Sarah Tishkoff, a professor of genetics and biology at the University of Pennsylvania who was not part of either study, theorized that the Neanderthal DNA probably helped the darker humans out of Africa cope with the cooler, less bright north by lightening skin pigmentation to allow greater absorption of ultraviolet light and vitamin D from the sun.

Another area where we have more Neanderthal DNA is parts of genetic codes that have to do with certain immune system functions, Sankararaman said. Again, scientists can’t say more than that these Neanderthal genes seem connected to certain diseases, such as type 2 diabetes and Crohn’s disease and lupus, but they are there.

Tiskhoff and Akey said one of the most interesting parts in comparing human and Neanderthal genomes is where we don’t see any caveman influence.

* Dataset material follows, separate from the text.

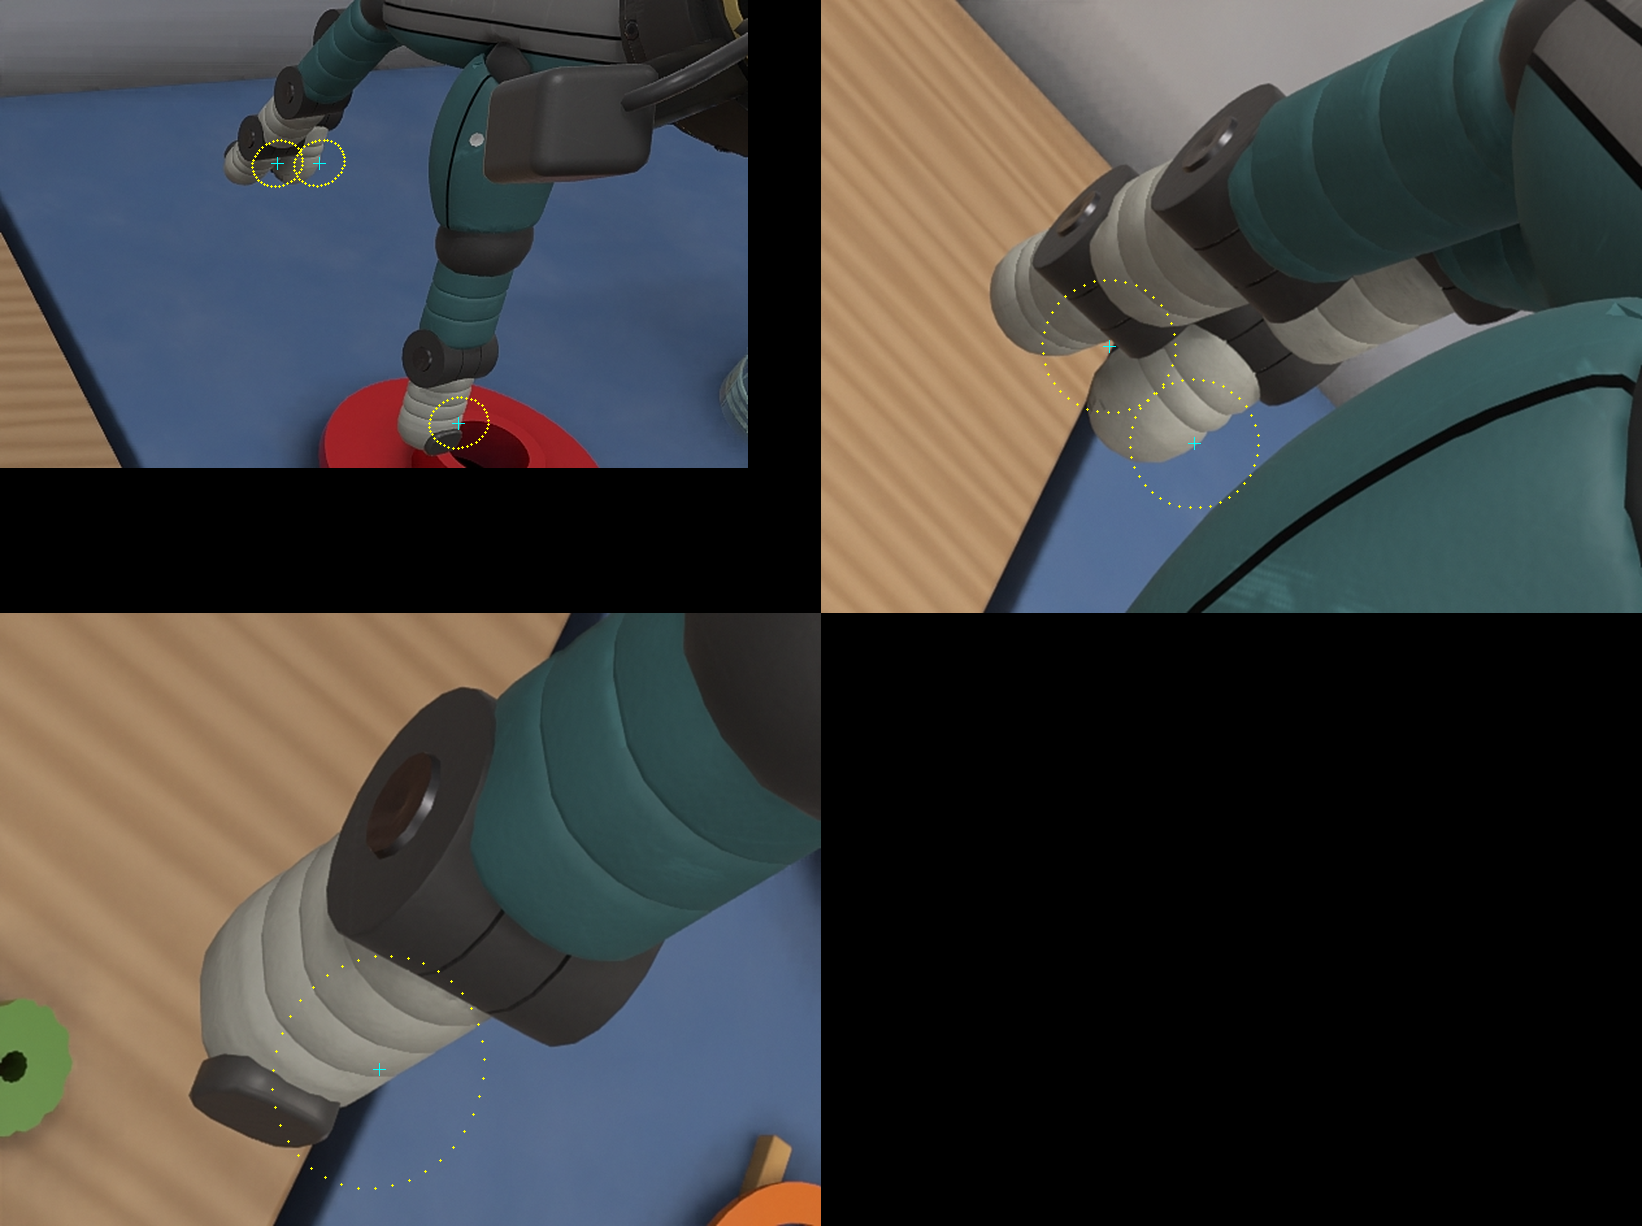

That, Tiskhoff said, is “what makes us uniquely human” and those regions of genetic code “you just can’t mess with.”

One of those areas has been heavily connected to genes that determine speech and communication and there’s nothing Neanderthal there, Akey said. This fits with theories that lack of communication skills hurt Neanderthals and speech ability was a distinctly human advantage, he said.

And the study in Nature found something that may help explain why the brutish and virile cavemen haven’t influenced humans much: They may have made babies, but the male hybrids of Neanderthals and humans weren’t very fertile. Scientists figured that out because the genes associated with the testicles in humans and the X chromosome were unusually empty of Neanderthal influence.